Gedoe, gedoe, vooral veel gedoe
Gisteren waren ze er dan: de protocollen van de PKN met het oog op de komende maanden nu er weer wat meer mag. We staan als kerken weliswaar niet op de eerste rij als het om versoepelingen gaat, maar toch. De maand juni zou een proefmaand kunnen zijn om diensten te houden met maximaal 30 mensen ( na aftrek van dienstdoend personeel betekent dat 25 kerkgangers), om dan straks vanaf 1 juli met maximaal 100 mensen verder te kunnen.
Ik moet eerlijk zeggen, hoe graag ik ook weer gewoon diensten met u zou willen houden, mij bekruipt bij het lezen van die protocollen vooral het gevoel van: wat een gedoe. Dat de kerkenraad deze week besloot om geen gebruik te maken van die proefperiode had dan ook helemaal mijn instemming.

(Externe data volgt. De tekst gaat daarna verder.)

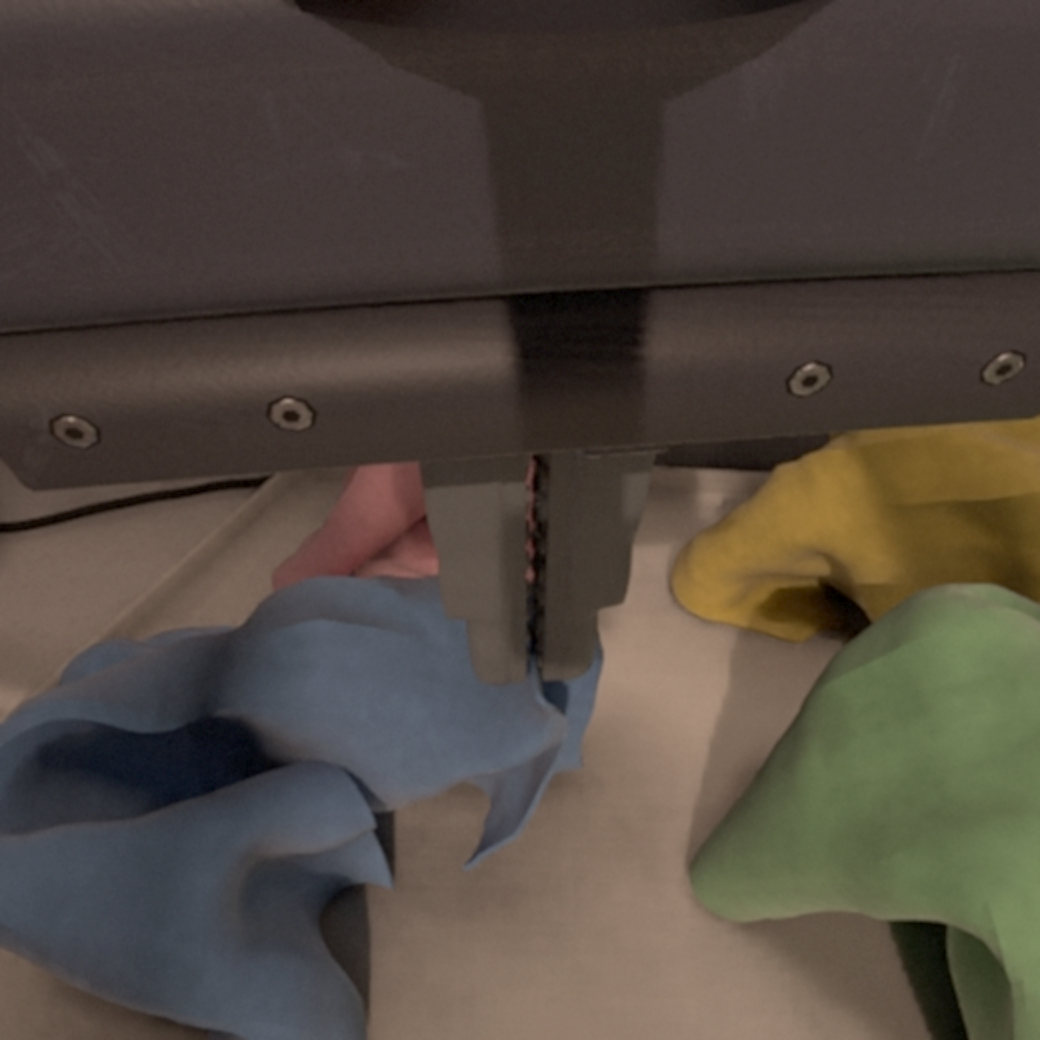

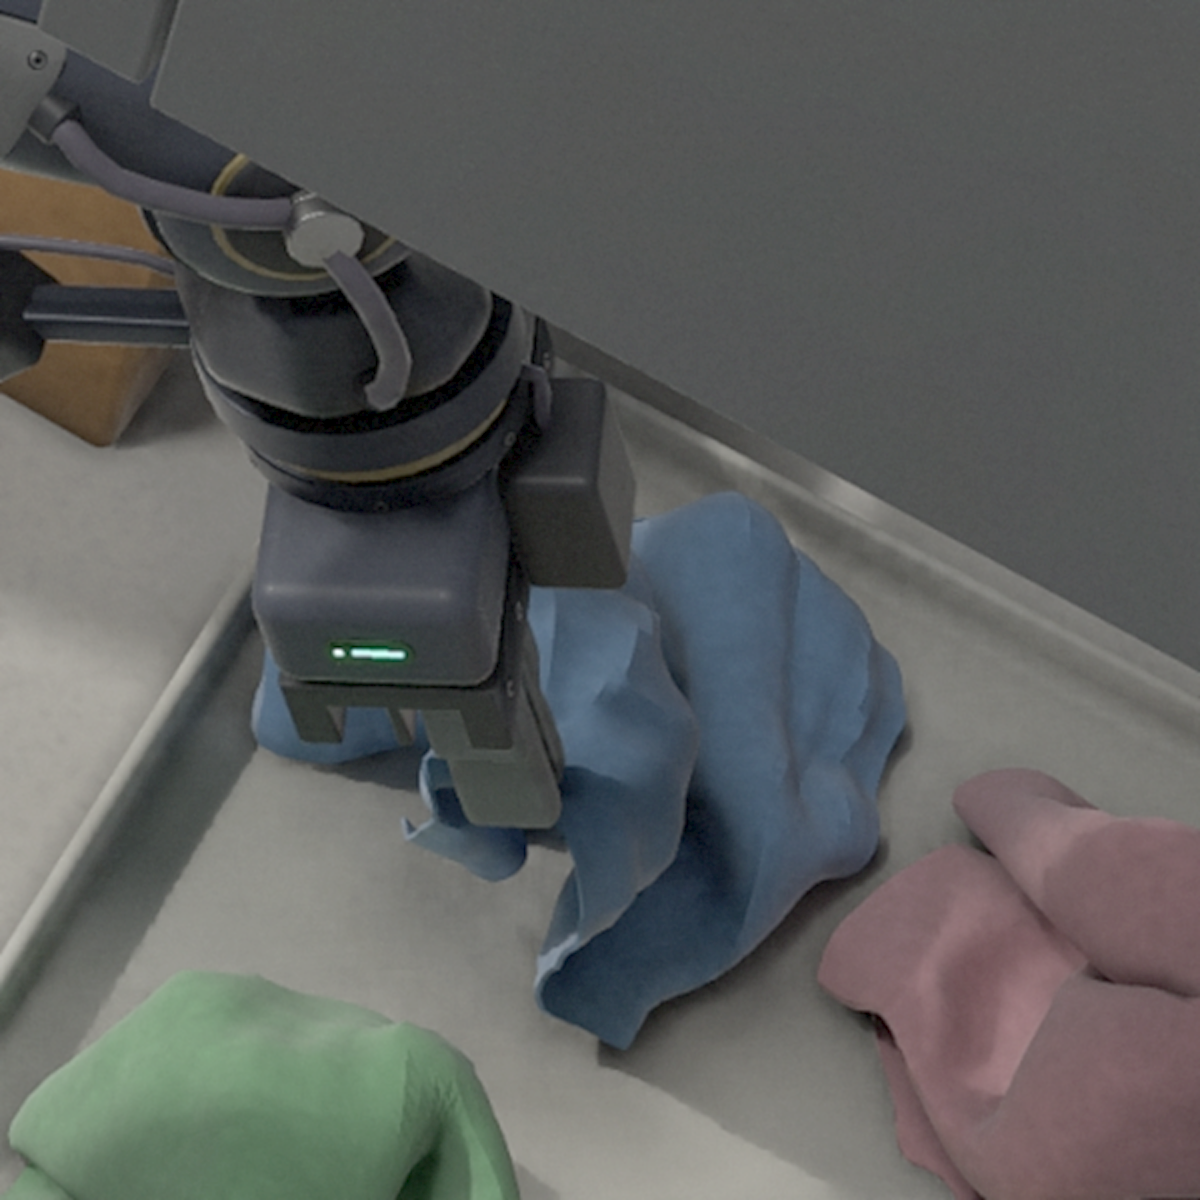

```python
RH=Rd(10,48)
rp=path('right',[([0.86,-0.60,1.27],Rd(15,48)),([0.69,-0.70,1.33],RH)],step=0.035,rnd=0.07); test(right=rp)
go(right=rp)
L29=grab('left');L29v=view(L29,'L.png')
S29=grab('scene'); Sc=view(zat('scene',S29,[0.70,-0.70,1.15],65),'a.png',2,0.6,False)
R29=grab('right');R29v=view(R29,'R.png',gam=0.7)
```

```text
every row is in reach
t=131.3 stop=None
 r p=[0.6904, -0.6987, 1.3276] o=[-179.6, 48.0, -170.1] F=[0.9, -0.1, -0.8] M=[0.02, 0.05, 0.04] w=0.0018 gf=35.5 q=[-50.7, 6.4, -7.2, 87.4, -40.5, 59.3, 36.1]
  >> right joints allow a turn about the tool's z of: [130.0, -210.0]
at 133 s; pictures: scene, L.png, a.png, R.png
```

In de column van gisteren had ik al over het zingen, waarover gisterenavond overigens ook nog een item in een van de actualiteitenprogramma’s. Nu haasten de beleidsmakers van onze kerk zich om alternatieven aan te dragen, want zo zeggen ze: ‘een dienst valt of staat niet bij het zingen’. Nee, dat zal wel, maar dat gaat me wel iets te vlug en te makkelijk. En die alternatieven: een paar zangstemmen, piano-of orgelspel, liederen declameren met de melodie op de achtergrond. Nou, allemaal aardig bedacht en we zijn gezegend met goede muzikanten en zangstemmen, maar wat mij betreft toch vooral pleisters op de wond. En ja, ook prijst onze kerkleiding de waarde van stilte aan: “dit zou wel eens het moment kunnen zijn om de rijkdom van de stilte als liturgisch element te kunnen ontdekken. Niet minder aardig bedacht, maar laten we van de nood geen deugd proberen te maken. In de kloosters, voor het besef van velen toch centra van stilte, bestaat de liturgie toch ook vooral uit het zingend bidden van psalmen. Ik las toevallig gisteren nog ( wat heet toevallig) dat abt Odo van het belangrijkste klooster uit de middeleeuwen, Cluny, zijn broeders maar liefst 138 psalmen per dag liet reciteren. Hoezo stilte?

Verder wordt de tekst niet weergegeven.